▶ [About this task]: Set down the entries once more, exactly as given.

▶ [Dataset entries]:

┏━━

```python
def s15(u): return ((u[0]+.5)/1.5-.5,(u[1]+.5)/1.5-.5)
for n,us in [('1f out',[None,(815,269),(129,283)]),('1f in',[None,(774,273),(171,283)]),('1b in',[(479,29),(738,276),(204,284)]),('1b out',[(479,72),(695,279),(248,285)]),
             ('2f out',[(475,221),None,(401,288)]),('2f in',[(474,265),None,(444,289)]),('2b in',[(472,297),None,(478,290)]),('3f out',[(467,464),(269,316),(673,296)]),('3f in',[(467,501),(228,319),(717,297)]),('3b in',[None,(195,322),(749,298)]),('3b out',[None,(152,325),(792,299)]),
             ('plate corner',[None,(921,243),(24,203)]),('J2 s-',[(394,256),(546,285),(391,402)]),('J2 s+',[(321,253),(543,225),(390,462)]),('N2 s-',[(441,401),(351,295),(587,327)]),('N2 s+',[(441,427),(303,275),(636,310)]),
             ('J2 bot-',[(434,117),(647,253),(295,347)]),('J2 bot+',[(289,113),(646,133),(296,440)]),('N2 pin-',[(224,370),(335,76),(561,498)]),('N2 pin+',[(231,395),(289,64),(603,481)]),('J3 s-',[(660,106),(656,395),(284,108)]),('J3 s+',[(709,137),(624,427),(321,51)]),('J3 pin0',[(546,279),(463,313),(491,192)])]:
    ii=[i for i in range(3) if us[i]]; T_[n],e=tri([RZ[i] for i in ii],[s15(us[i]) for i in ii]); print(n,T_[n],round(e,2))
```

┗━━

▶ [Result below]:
```python
def s15(u): return ((u[0]+.5)/1.5-.5,(u[1]+.5)/1.5-.5)
for n,us in [('1f out',[None,(815,269),(129,283)]),('1f in',[None,(774,273),(171,283)]),('1b in',[(479,29),(738,276),(204,284)]),('1b out',[(479,72),(695,279),(248,285)]),
             ('2f out',[(475,221),None,(401,288)]),('2f in',[(474,265),None,(444,289)]),('2b in',[(472,297),None,(478,290)]),('3f out',[(467,464),(269,316),(673,296)]),('3f in',[(467,501),(228,319),(717,297)]),('3b in',[None,(195,322),(749,298)]),('3b out',[None,(152,325),(792,299)]),
             ('plate corner',[None,(921,243),(24,203)]),('J2 s-',[(394,256),(546,285),(391,402)]),('J2 s+',[(321,253),(543,225),(390,462)]),('N2 s-',[(441,401),(351,295),(587,327)]),('N2 s+',[(441,427),(303,275),(636,310)]),
             ('J2 bot-',[(434,117),(647,253),(295,347)]),('J2 bot+',[(289,113),(646,133),(296,440)]),('N2 pin-',[(224,370),(335,76),(561,498)]),('N2 pin+',[(231,395),(289,64),(603,481)]),('J3 s-',[(660,106),(656,395),(284,108)]),('J3 s+',[(709,137),(624,427),(321,51)]),('J3 pin0',[(546,279),(463,313),(491,192)])]:
    ii=[i for i in range(3) if us[i]]; T_[n],e=tri([RZ[i] for i in ii],[s15(us[i]) for i in ii]); print(n,T_[n],round(e,2))
```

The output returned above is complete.